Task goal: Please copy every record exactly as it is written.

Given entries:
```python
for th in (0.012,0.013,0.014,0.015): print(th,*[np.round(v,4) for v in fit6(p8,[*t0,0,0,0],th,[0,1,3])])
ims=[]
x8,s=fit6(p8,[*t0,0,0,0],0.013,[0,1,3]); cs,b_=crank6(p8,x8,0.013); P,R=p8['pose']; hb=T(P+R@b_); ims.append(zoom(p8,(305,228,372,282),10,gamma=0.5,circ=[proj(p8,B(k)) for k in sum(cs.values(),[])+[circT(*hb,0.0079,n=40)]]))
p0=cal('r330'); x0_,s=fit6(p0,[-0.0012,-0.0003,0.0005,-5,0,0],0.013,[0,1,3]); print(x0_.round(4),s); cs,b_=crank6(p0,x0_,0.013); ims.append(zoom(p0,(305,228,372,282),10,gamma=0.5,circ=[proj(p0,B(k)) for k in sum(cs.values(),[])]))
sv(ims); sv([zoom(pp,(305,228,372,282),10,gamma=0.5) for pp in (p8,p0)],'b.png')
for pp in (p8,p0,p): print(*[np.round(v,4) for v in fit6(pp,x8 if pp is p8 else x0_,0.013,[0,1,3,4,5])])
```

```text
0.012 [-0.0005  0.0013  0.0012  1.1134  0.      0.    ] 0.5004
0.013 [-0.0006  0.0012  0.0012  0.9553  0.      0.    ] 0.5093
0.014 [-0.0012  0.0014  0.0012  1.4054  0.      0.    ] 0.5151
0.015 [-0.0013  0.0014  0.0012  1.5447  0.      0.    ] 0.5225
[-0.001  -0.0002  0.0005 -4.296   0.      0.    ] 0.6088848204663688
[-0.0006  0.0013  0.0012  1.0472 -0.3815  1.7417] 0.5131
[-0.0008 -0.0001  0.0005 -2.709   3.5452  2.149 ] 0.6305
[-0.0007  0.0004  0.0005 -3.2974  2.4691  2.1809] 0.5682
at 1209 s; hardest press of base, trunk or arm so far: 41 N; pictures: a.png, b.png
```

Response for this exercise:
```python
for th in (0.012,0.013,0.014,0.015): print(th,*[np.round(v,4) for v in fit6(p8,[*t0,0,0,0],th,[0,1,3])])
ims=[]
x8,s=fit6(p8,[*t0,0,0,0],0.013,[0,1,3]); cs,b_=crank6(p8,x8,0.013); P,R=p8['pose']; hb=T(P+R@b_); ims.append(zoom(p8,(305,228,372,282),10,gamma=0.5,circ=[proj(p8,B(k)) for k in sum(cs.values(),[])+[circT(*hb,0.0079,n=40)]]))
p0=cal('r330'); x0_,s=fit6(p0,[-0.0012,-0.0003,0.0005,-5,0,0],0.013,[0,1,3]); print(x0_.round(4),s); cs,b_=crank6(p0,x0_,0.013); ims.append(zoom(p0,(305,228,372,282),10,gamma=0.5,circ=[proj(p0,B(k)) for k in sum(cs.values(),[])]))
sv(ims); sv([zoom(pp,(305,228,372,282),10,gamma=0.5) for pp in (p8,p0)],'b.png')
for pp in (p8,p0,p): print(*[np.round(v,4) for v in fit6(pp,x8 if pp is p8 else x0_,0.013,[0,1,3,4,5])])
```

```text
0.012 [-0.0005  0.0013  0.0012  1.1134  0.      0.    ] 0.5004
0.013 [-0.0006  0.0012  0.0012  0.9553  0.      0.    ] 0.5093
0.014 [-0.0012  0.0014  0.0012  1.4054  0.      0.    ] 0.5151
0.015 [-0.0013  0.0014  0.0012  1.5447  0.      0.    ] 0.5225
[-0.001  -0.0002  0.0005 -4.296   0.      0.    ] 0.6088848204663688
[-0.0006  0.0013  0.0012  1.0472 -0.3815  1.7417] 0.5131
[-0.0008 -0.0001  0.0005 -2.709   3.5452  2.149 ] 0.6305
[-0.0007  0.0004  0.0005 -3.2974  2.4691  2.1809] 0.5682
at 1209 s; hardest press of base, trunk or arm so far: 41 N; pictures: a.png, b.png
```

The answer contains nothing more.